This book is a study of American antislavery and proslavery rhetoric spanning the years from 1832 to 1861.1 Throughout, I assume that rhetoric mattered. Rhetoric mattered in this period of American history not because the antislavery and proslavery arguments themselves abolished the Southern institution of racial slavery or prevented the institution from being abolished without a civil war or because those arguments themselves caused the Civil War. Rather, rhetoric mattered because the particular forms that the antislavery and proslavery arguments took during the antebellum period significantly affected the course of events that led to disunion, civil war, and emancipation.
The antislavery and proslavery arguments unsettled the public mind into believing that the nation was a house divided against itself that could no longer stand. Perhaps a nation half free and half slave could have continued to exist indefinitely into the future if sectional antislavery and proslavery rhetoric had not been introduced. When this sectional rhetoric was introduced, however, it deepened the divisions within the nation and made it less likely that the country could continue to exist as it had in the past.
The consensually and progressively liberal nature of antislavery and proslavery rhetoric contributed to this outcome.

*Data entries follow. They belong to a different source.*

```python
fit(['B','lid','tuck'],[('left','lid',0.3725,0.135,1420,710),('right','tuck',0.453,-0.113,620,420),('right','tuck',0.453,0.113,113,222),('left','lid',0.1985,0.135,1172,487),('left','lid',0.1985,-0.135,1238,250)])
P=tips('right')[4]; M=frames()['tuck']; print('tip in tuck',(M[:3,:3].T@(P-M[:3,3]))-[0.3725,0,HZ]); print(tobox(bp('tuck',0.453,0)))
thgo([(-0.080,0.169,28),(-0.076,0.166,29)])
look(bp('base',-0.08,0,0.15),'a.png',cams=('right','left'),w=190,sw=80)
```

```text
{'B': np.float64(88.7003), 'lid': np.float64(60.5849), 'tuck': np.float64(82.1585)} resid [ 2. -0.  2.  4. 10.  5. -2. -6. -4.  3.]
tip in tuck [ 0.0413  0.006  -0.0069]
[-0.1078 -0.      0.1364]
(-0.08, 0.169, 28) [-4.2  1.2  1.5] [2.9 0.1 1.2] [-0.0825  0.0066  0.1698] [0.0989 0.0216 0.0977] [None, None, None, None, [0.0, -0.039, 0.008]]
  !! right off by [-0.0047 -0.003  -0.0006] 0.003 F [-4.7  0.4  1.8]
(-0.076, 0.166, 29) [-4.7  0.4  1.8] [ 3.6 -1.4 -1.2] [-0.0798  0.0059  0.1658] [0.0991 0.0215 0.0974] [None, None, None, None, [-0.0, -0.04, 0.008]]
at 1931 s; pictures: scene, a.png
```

Because the two sides appealed to similar ideas for such divergent ends, it became increasingly apparent that the differences between them were fundamental. Because the two sides applied liberal ideas to the particular circumstances of their own society with such diverse results, it became more and more difficult to dismiss the conflict between them as peripheral to the future of a nation conceived in liberty.
The Civil War was a case in which rhetoric mattered. It was also a case in which consensus mattered, though in a different way than it was “supposed to.” It was a case in which consensus exacerbated rather than tempered political conflict. Finally, it was a case in which liberal ideas mattered, making racial slavery vulnerable to attack and yet not foreclosing all avenues of defense.

Hartz and His Critics

In 1955, when he published The Liberal Tradition in America, Louis Hartz established a new consensus paradigm for understanding American political history.2 He argued that American political history was best understood as the unfolding of a single, liberal tradition of political ideas, in contrast to the cyclical, conflictual model of history that Charles Beard and the other Progressive historians had favored.3
Since that time, Hartz’s “liberal consensus” thesis has not gone unchallenged. Indeed, some scholars have claimed that another paradigm shift in our understanding of American political history occurred in the 1970s, following the publication of such major works of republican revisionism as Bernard Bailyn’s Ideological Origins of the American Revolution, Gordon Wood’s Creation of the American Republic, and J. G. A. Pocock’s Machiavellian Moment. According to these historians, American political history, at least into the 1780s, was best understood as the unfolding of a republican tradition of “civic virtue” instead of a liberal tradition of “atomistic freedom.”4
More recently, both historians and political scientists have favored a more philosophically synthetic approach, contending that American political history is best understood as the unfolding of not one tradition of political ideas but of many traditions. James Kloppenberg’s 1987 article “The Virtues of Liberalism: Christianity, Republicanism, and Ethics in Early American Political Discourse” advocated a “discursive pluralism” of liberal, republican, and Protestant ideas.5 Even more recently, Rogers Smith presented, in a variety of forums, a similar argument for “multiple traditions” of liberal, republican, and ascriptive ideas.6 Yet I believe that Hartz’s “liberal consensus” thesis, suitably modified, remains sound.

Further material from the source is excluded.